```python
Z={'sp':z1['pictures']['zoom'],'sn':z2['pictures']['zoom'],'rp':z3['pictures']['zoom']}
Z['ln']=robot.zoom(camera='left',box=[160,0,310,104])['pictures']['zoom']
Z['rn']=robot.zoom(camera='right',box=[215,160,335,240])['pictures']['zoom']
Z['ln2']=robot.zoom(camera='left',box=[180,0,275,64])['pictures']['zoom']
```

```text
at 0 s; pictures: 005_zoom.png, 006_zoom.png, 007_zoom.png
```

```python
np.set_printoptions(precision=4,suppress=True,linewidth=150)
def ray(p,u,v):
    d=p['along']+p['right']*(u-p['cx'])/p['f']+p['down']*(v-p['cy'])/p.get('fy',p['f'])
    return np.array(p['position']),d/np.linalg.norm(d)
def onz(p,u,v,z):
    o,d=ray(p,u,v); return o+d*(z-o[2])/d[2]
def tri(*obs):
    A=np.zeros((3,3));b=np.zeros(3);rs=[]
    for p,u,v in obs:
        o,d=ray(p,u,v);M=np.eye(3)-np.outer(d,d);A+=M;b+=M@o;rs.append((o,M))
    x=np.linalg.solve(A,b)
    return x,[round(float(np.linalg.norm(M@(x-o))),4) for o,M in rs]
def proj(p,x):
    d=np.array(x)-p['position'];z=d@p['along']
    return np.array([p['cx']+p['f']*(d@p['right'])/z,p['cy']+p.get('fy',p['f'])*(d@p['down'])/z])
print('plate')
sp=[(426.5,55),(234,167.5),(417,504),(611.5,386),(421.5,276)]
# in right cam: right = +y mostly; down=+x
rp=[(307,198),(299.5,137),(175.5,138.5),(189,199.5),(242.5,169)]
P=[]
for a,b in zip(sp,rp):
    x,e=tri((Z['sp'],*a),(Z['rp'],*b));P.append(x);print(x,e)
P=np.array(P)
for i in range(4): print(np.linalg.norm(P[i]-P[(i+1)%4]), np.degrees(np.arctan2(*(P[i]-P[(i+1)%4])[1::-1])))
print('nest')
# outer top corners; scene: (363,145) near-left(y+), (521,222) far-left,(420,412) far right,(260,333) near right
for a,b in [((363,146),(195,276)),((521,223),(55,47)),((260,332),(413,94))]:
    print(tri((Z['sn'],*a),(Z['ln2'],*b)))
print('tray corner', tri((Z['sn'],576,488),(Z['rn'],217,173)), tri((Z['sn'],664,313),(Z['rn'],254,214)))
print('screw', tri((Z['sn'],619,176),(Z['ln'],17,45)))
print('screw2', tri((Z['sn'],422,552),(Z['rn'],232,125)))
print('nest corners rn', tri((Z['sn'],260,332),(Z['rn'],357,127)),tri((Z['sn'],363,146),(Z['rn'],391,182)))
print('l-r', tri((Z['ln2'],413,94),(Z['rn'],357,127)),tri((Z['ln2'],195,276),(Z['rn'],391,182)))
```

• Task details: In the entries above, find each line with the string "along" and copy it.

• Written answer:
    d=p['along']+p['right']*(u-p['cx'])/p['f']+p['down']*(v-p['cy'])/p.get('fy',p['f'])
    d=np.array(x)-p['position'];z=d@p['along']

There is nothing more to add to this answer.